6 ways to improve your health and fitness in the office

Many companies are now seeing the benefits in encouraging their employees to adopt a healthier mentality towards fitness and introduce ways of standing and exercising at work.

Studies indicate that by doing so, professionals can benefit from improved brain function, weight loss, better sleep, reduced stress and increased motivation. Further, people should be aiming to accumulate at least 2 hours of standing time or light exercise within their average workday. We have compiled 6 ways that you can make this happen for you and your colleagues:

  1. Exercise ball

    Replace that tired old desk chair with an exercise ball. By sitting on an exercise ball instead of a desk chair, you are already engaging your body in a way that promotes better health and wellbeing. With no chair-back, the temptation to slouch is non-existent and therefore allows your posture to improve. As the ball is movable, you are activating your legs and core to stabilize and improve the tone of your body by doing so. Still now enough? Add in some light pilates exercises throughout your day.

  2. Standing desk

    In case the exercise ball isn’t your thing, you can always ask for a standing desk. While many people have the standing desk and don’t make use of it, try to schedule 15min, 3-4 times a day, that you stand instead of sit. You can slowly increase these periods over time as you become more comfortable working in this way. While standing you can also add in small movements as well, such as: walking on the spot, calf raises, small balancing positions, etc.

  3. Don’t pick-up the phone

    If you need to talk with a colleague, resist the urge to pick-up the phone; go for a walk and speak with them directly.
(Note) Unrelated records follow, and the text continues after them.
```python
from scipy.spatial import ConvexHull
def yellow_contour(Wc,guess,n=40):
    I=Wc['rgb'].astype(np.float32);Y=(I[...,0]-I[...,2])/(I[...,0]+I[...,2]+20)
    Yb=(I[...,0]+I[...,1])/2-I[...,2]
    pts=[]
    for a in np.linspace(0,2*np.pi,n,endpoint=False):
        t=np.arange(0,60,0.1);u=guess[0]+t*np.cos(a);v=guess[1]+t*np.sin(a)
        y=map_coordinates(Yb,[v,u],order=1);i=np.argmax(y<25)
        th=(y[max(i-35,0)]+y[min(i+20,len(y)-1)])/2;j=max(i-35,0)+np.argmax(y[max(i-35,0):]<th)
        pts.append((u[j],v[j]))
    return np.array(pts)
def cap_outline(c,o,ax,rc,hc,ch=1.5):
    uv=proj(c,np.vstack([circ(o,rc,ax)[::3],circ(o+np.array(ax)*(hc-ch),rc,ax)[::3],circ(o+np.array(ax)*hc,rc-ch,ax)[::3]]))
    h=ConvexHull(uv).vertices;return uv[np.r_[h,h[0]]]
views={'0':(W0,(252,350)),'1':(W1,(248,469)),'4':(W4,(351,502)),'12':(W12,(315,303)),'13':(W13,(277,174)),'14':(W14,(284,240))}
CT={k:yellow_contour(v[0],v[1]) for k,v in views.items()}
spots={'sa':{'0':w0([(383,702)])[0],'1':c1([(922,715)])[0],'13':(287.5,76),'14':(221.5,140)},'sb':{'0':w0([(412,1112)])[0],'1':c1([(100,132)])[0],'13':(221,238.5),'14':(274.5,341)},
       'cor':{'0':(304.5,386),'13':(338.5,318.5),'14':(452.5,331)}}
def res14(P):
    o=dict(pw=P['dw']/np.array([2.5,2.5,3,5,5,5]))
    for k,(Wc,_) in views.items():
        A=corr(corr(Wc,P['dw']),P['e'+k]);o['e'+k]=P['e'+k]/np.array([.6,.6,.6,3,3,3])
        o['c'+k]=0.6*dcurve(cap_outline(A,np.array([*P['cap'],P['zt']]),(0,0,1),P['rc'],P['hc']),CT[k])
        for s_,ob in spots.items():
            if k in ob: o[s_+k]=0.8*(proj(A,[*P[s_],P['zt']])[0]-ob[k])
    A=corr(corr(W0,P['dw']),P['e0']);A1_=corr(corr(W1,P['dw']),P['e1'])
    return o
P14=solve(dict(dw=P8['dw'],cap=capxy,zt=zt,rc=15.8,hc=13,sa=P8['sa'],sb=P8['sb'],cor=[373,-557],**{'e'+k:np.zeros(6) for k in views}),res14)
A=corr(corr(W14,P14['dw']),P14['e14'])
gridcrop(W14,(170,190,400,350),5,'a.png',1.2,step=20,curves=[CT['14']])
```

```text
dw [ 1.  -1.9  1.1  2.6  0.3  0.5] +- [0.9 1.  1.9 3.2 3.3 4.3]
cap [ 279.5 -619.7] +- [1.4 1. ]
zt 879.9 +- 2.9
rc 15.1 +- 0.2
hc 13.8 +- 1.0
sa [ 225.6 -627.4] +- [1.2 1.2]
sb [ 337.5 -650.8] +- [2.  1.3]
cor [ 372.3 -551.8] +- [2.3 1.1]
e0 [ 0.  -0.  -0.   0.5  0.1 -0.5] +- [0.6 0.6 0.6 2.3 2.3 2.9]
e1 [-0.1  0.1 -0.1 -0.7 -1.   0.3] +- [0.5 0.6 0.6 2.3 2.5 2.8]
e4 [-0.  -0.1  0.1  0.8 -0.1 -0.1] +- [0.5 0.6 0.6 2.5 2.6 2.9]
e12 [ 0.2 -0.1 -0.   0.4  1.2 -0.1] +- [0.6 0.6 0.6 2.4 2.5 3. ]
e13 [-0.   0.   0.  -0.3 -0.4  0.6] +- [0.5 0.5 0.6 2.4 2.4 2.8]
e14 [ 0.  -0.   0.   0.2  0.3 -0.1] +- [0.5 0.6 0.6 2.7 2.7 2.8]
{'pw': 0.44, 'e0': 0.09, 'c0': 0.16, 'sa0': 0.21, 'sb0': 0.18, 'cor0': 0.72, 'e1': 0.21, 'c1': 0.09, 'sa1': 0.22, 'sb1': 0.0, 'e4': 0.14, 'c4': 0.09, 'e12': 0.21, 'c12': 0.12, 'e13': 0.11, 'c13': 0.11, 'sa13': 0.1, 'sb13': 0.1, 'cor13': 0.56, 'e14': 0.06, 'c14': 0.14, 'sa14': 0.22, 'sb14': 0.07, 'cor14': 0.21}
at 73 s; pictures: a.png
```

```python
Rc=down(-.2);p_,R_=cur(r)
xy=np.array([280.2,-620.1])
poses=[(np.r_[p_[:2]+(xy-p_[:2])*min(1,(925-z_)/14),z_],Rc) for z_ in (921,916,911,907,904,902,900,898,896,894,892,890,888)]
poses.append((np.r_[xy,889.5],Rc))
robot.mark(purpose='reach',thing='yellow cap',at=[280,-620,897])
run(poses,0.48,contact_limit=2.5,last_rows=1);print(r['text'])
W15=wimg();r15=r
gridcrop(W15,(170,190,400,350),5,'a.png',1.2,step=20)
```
Taking the time to have a conversation in person can be beneficial both physically and mentally. Doing this a few times a day allows the opportunity to rest your eyes from the computer screen, clear your head and move your body. Even better if stairs are involved.

  4. Walk to lunch

    Even if you enjoy bringing your lunch to work, try and find a location that brings you joy, within a walkable distance, where you can go to enjoy your lunch. It’s important to remove yourself from the work environment at least once throughout the day to clear your mind and separate yourself from the “you at work”, especially if you work in a stressful environment. Take in some fresh air, enjoy using your legs and appreciate your surroundings; your afternoon will be much happier as a result.

  5. In-office exercise

    Unlike very large companies, most people don’t have the luxury of fitness and or yoga classes supplied at their place of employment. This doesn’t mean that you can’t find ways to integrate fitness into your everyday work life. Find a local fitness studio with lunch-time classes, go for a short run or jog with colleagues, create your own fitness routine to do in or outside the office… break up your day with some physical activity and notice how your focus, happiness and attitude improves. We are designed to move and function at a high capacity; it is important we bring this into our daily routines.

  6. Canine companion

    Taking your dog to work with you can provide both mental and physical benefits. Studies by Virginia Commonwealth University have shown that a furry friend in the workplace can reduce stress levels, increase happiness and promote a more positive working environment for all. Not only does a dog make for happy colleagues but, by taking your dog to work, you have provided yourself with an excuse to get up and take a few short walks throughout the day as well. You’ll also be keeping your pup happy and fit at the same time.

References:
Nooijen, C.F.J., Blom, V., Ekblom, Ö. et al. , 2019, Improving office workers’ mental health and cognition: a 3-arm cluster randomized controlled trial targeting physical activity and sedentary behavior in multi-component interventions. BMC Public Health 19, 266 (2019). https://doi.org/10.1186/s12889-019-6589-4 [Accessed 19 Feb. 2020].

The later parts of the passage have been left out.